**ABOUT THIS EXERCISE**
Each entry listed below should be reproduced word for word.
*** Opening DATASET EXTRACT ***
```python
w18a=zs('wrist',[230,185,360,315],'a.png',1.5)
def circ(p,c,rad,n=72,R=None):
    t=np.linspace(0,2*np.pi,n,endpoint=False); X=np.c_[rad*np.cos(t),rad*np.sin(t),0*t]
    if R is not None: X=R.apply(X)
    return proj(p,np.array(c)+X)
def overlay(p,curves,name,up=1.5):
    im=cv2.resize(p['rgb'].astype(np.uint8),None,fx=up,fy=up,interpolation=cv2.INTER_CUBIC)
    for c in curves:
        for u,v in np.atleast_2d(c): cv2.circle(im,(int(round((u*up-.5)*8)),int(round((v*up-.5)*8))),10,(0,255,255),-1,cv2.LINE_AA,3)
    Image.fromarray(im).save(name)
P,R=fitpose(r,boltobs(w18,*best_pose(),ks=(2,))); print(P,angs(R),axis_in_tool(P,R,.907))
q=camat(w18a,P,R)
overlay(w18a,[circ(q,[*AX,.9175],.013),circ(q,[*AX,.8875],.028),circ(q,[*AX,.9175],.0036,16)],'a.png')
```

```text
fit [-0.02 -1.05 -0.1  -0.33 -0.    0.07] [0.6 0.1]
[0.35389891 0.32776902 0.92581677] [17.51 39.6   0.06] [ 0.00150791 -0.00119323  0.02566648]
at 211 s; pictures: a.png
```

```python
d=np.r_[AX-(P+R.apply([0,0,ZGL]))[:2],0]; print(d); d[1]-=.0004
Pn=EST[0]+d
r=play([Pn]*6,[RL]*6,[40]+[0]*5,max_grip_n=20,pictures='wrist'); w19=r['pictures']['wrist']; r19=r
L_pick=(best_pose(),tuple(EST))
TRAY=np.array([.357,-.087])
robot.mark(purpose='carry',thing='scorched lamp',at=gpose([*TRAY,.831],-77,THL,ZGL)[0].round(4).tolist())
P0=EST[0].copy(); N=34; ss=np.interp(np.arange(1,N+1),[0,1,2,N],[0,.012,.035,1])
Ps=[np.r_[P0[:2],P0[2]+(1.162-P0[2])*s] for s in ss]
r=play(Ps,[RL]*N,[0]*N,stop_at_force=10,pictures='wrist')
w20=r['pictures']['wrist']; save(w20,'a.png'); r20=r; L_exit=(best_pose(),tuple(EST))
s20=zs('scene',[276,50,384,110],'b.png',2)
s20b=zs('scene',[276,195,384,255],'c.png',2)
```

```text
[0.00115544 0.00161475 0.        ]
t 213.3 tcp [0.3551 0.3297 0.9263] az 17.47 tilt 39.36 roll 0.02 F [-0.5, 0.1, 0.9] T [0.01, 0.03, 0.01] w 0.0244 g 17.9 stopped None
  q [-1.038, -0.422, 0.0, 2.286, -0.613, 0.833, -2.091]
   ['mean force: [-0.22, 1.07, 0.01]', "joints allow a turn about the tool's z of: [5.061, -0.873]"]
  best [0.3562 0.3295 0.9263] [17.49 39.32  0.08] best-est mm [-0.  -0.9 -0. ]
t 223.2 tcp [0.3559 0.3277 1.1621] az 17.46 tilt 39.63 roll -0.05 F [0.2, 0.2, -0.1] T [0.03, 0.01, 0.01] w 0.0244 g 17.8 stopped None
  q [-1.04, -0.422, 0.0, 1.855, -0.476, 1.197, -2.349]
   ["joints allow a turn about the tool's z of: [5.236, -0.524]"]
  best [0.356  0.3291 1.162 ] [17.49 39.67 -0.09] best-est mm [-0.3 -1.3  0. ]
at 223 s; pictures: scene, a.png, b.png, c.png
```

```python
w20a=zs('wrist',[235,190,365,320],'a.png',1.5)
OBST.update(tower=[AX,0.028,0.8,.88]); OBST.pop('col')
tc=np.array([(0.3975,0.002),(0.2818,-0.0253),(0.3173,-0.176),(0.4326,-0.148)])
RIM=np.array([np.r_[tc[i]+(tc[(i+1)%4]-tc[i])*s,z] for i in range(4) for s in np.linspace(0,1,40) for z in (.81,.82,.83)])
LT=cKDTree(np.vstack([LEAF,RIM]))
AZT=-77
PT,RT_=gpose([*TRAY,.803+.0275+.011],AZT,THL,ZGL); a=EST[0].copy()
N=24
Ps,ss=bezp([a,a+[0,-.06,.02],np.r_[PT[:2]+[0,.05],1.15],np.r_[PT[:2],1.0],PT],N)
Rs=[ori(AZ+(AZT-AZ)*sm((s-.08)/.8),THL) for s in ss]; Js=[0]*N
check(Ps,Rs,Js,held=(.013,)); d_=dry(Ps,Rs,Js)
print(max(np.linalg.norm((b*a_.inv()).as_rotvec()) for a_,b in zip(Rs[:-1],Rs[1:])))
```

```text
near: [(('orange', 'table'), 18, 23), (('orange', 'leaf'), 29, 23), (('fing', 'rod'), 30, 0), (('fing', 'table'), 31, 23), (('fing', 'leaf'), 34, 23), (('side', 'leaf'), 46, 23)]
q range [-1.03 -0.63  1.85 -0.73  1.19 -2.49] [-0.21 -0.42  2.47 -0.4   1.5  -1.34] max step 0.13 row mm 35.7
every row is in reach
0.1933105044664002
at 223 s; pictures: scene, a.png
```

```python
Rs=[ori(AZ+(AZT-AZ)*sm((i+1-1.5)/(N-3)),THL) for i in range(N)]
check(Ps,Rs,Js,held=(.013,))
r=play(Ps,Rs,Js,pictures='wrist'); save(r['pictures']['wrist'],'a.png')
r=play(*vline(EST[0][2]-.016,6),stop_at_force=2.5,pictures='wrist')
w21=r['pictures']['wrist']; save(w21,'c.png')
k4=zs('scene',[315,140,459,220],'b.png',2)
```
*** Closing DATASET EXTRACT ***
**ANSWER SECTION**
```python
w18a=zs('wrist',[230,185,360,315],'a.png',1.5)
def circ(p,c,rad,n=72,R=None):
    t=np.linspace(0,2*np.pi,n,endpoint=False); X=np.c_[rad*np.cos(t),rad*np.sin(t),0*t]
    if R is not None: X=R.apply(X)
    return proj(p,np.array(c)+X)
def overlay(p,curves,name,up=1.5):
    im=cv2.resize(p['rgb'].astype(np.uint8),None,fx=up,fy=up,interpolation=cv2.INTER_CUBIC)
    for c in curves:
        for u,v in np.atleast_2d(c): cv2.circle(im,(int(round((u*up-.5)*8)),int(round((v*up-.5)*8))),10,(0,255,255),-1,cv2.LINE_AA,3)
    Image.fromarray(im).save(name)
P,R=fitpose(r,boltobs(w18,*best_pose(),ks=(2,))); print(P,angs(R),axis_in_tool(P,R,.907))
q=camat(w18a,P,R)
overlay(w18a,[circ(q,[*AX,.9175],.013),circ(q,[*AX,.8875],.028),circ(q,[*AX,.9175],.0036,16)],'a.png')
```

```text
fit [-0.02 -1.05 -0.1  -0.33 -0.    0.07] [0.6 0.1]
[0.35389891 0.32776902 0.92581677] [17.51 39.6   0.06] [ 0.00150791 -0.00119323  0.02566648]
at 211 s; pictures: a.png
```

```python
d=np.r_[AX-(P+R.apply([0,0,ZGL]))[:2],0]; print(d); d[1]-=.0004
Pn=EST[0]+d
r=play([Pn]*6,[RL]*6,[40]+[0]*5,max_grip_n=20,pictures='wrist'); w19=r['pictures']['wrist']; r19=r
L_pick=(best_pose(),tuple(EST))
TRAY=np.array([.357,-.087])
robot.mark(purpose='carry',thing='scorched lamp',at=gpose([*TRAY,.831],-77,THL,ZGL)[0].round(4).tolist())
P0=EST[0].copy(); N=34; ss=np.interp(np.arange(1,N+1),[0,1,2,N],[0,.012,.035,1])
Ps=[np.r_[P0[:2],P0[2]+(1.162-P0[2])*s] for s in ss]
r=play(Ps,[RL]*N,[0]*N,stop_at_force=10,pictures='wrist')
w20=r['pictures']['wrist']; save(w20,'a.png'); r20=r; L_exit=(best_pose(),tuple(EST))
s20=zs('scene',[276,50,384,110],'b.png',2)
s20b=zs('scene',[276,195,384,255],'c.png',2)
```

```text
[0.00115544 0.00161475 0.        ]
t 213.3 tcp [0.3551 0.3297 0.9263] az 17.47 tilt 39.36 roll 0.02 F [-0.5, 0.1, 0.9] T [0.01, 0.03, 0.01] w 0.0244 g 17.9 stopped None
  q [-1.038, -0.422, 0.0, 2.286, -0.613, 0.833, -2.091]
   ['mean force: [-0.22, 1.07, 0.01]', "joints allow a turn about the tool's z of: [5.061, -0.873]"]
  best [0.3562 0.3295 0.9263] [17.49 39.32  0.08] best-est mm [-0.  -0.9 -0. ]
t 223.2 tcp [0.3559 0.3277 1.1621] az 17.46 tilt 39.63 roll -0.05 F [0.2, 0.2, -0.1] T [0.03, 0.01, 0.01] w 0.0244 g 17.8 stopped None
  q [-1.04, -0.422, 0.0, 1.855, -0.476, 1.197, -2.349]
   ["joints allow a turn about the tool's z of: [5.236, -0.524]"]
  best [0.356  0.3291 1.162 ] [17.49 39.67 -0.09] best-est mm [-0.3 -1.3  0. ]
at 223 s; pictures: scene, a.png, b.png, c.png
```

```python
w20a=zs('wrist',[235,190,365,320],'a.png',1.5)
OBST.update(tower=[AX,0.028,0.8,.88]); OBST.pop('col')
tc=np.array([(0.3975,0.002),(0.2818,-0.0253),(0.3173,-0.176),(0.4326,-0.148)])
RIM=np.array([np.r_[tc[i]+(tc[(i+1)%4]-tc[i])*s,z] for i in range(4) for s in np.linspace(0,1,40) for z in (.81,.82,.83)])
LT=cKDTree(np.vstack([LEAF,RIM]))
AZT=-77
PT,RT_=gpose([*TRAY,.803+.0275+.011],AZT,THL,ZGL); a=EST[0].copy()
N=24
Ps,ss=bezp([a,a+[0,-.06,.02],np.r_[PT[:2]+[0,.05],1.15],np.r_[PT[:2],1.0],PT],N)
Rs=[ori(AZ+(AZT-AZ)*sm((s-.08)/.8),THL) for s in ss]; Js=[0]*N
check(Ps,Rs,Js,held=(.013,)); d_=dry(Ps,Rs,Js)
print(max(np.linalg.norm((b*a_.inv()).as_rotvec()) for a_,b in zip(Rs[:-1],Rs[1:])))
```

```text
near: [(('orange', 'table'), 18, 23), (('orange', 'leaf'), 29, 23), (('fing', 'rod'), 30, 0), (('fing', 'table'), 31, 23), (('fing', 'leaf'), 34, 23), (('side', 'leaf'), 46, 23)]
q range [-1.03 -0.63  1.85 -0.73  1.19 -2.49] [-0.21 -0.42  2.47 -0.4   1.5  -1.34] max step 0.13 row mm 35.7
every row is in reach
0.1933105044664002
at 223 s; pictures: scene, a.png
```

```python
Rs=[ori(AZ+(AZT-AZ)*sm((i+1-1.5)/(N-3)),THL) for i in range(N)]
check(Ps,Rs,Js,held=(.013,))
r=play(Ps,Rs,Js,pictures='wrist'); save(r['pictures']['wrist'],'a.png')
r=play(*vline(EST[0][2]-.016,6),stop_at_force=2.5,pictures='wrist')
w21=r['pictures']['wrist']; save(w21,'c.png')
k4=zs('scene',[315,140,459,220],'b.png',2)
```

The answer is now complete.